TLDR: Here is the code to explore.

It all started during my hobby research on various distributed schedulers and distributed computing frameworks. Naturally, Spark came under the bracket. I was already somewhat familiar with Spark internals since I have been using it for over 3 years. It struck me then that one of the primary reasons why it became hugely successful is not just because of its speed and efficiency, it is due to its very intuitive APIs. This is the same reason why Pandas are also extremely popular. If not, there are arguably better alternatives, if one has to look for performance, like Flink, Naiad, etc., or HPC frameworks like OpenMP.

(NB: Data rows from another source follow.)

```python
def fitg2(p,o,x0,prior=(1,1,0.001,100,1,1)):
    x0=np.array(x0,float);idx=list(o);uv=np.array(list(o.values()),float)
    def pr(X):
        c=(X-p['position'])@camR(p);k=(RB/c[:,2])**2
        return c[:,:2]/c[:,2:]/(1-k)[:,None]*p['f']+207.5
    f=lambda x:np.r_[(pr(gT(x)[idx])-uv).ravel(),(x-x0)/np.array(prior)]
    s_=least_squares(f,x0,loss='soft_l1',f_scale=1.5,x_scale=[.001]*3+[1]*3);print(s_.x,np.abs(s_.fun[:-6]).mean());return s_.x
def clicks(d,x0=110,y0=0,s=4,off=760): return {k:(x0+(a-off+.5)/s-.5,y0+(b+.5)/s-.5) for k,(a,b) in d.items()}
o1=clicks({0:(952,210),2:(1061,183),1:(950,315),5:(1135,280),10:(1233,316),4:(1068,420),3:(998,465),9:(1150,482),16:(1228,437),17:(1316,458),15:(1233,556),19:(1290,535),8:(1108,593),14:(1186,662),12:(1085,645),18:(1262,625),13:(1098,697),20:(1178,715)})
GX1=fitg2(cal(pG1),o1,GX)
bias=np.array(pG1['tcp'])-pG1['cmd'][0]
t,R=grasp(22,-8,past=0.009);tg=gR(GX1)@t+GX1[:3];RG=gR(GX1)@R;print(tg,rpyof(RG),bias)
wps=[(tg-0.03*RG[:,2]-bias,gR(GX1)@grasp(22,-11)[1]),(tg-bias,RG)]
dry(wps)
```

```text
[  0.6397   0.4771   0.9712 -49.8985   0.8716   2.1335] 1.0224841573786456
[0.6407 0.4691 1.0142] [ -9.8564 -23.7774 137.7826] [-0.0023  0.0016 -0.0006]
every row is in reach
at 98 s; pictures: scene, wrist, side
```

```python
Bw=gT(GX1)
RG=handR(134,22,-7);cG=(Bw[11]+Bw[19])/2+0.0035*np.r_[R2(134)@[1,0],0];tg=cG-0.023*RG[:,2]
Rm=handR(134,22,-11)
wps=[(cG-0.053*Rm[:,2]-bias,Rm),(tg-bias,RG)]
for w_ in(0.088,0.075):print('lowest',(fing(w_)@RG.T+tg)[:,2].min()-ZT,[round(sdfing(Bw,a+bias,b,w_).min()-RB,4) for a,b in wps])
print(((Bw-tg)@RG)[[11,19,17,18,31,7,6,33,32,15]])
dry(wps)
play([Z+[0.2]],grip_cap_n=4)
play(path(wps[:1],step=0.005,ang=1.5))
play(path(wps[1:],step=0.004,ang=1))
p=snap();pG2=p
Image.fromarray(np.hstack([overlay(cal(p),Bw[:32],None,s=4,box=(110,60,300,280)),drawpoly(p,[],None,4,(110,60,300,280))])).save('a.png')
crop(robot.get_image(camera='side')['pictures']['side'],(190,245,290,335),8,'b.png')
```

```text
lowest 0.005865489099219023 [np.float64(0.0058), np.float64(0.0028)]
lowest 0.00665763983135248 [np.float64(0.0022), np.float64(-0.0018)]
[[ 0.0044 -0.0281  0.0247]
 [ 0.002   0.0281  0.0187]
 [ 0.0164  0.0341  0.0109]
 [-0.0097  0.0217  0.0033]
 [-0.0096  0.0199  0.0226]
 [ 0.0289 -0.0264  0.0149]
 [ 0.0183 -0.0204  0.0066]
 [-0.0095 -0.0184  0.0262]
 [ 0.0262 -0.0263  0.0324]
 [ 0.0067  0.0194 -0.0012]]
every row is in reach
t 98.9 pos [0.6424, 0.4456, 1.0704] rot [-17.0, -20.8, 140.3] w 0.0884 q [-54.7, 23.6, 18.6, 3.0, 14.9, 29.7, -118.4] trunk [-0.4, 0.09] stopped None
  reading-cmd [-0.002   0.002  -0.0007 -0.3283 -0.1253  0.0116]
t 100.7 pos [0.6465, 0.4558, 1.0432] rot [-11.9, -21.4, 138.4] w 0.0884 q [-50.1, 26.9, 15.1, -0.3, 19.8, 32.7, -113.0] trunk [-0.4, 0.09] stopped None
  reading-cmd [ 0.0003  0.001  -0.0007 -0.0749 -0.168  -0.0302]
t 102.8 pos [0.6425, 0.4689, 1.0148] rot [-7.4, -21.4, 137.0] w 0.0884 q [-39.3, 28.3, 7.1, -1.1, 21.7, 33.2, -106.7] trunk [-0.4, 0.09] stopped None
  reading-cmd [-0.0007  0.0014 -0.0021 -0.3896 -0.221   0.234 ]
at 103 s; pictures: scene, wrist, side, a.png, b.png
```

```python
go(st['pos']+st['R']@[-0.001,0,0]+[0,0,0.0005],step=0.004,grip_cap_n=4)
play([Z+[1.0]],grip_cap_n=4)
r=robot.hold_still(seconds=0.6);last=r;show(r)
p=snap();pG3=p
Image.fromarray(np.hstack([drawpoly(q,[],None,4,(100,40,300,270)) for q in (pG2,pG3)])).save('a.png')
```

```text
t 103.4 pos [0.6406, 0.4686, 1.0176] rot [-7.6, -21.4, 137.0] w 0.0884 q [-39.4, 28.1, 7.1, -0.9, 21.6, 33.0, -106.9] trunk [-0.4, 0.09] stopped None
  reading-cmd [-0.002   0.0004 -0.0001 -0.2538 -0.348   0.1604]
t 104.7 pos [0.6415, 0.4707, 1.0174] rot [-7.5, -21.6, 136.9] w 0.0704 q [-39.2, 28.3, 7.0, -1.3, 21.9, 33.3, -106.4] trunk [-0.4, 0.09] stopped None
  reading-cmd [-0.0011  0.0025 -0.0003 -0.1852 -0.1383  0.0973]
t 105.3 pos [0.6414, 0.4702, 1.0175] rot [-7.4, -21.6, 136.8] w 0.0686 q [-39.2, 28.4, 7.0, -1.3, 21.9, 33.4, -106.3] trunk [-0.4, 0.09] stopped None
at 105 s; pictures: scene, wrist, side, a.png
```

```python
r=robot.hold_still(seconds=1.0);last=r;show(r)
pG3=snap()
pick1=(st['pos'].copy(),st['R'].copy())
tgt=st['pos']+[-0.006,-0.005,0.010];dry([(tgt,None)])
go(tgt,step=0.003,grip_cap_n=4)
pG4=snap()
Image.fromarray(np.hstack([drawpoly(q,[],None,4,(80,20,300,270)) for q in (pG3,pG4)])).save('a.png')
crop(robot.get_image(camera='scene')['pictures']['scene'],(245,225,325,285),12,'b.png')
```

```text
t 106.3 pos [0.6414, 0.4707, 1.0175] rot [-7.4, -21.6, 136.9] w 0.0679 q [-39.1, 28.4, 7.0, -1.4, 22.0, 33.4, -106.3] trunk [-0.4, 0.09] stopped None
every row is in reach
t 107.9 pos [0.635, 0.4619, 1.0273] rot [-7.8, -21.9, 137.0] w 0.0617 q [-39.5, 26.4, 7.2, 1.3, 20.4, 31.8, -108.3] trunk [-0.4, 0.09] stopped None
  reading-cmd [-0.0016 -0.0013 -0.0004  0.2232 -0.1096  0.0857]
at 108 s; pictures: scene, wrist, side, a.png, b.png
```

The thing which I like the most about Spark is that it is a general-purpose distributed framework. When you deal with unstructured data or more complex tasks, RDD seems very natural. Now Spark is all about DataFrame and SQL and they are now universally preferred over RDD. Dataframe almost always produces better performance than RDD. RDD is the building block of the Spark ecosystem. Then how come Dataframe always produces a better result? Is it due to query optimizer? Take the simplest query, you should definitely be able to define optimum data and compute flow using RDDs, but still, the DataFrame implementation will most likely beat yours. The reason is the magic happening in the Tungsten engine. Spark relies on RAM for performance. JVM becomes resource-hungry very quickly in Spark’s typical tasks. So they circumvented this issue by managing raw memory directly using “sun.misc.Unsafe”. The implication of this is that the DataFrame API is not as flexible as RDDs. They can deal only with fixed predefined data types. You can’t use arbitrary structs/objects in dataframes and operate on them. In real-world problems, typically most of the analytical workloads can be solved using this. But still, there are use cases where RDDs are convenient to work with.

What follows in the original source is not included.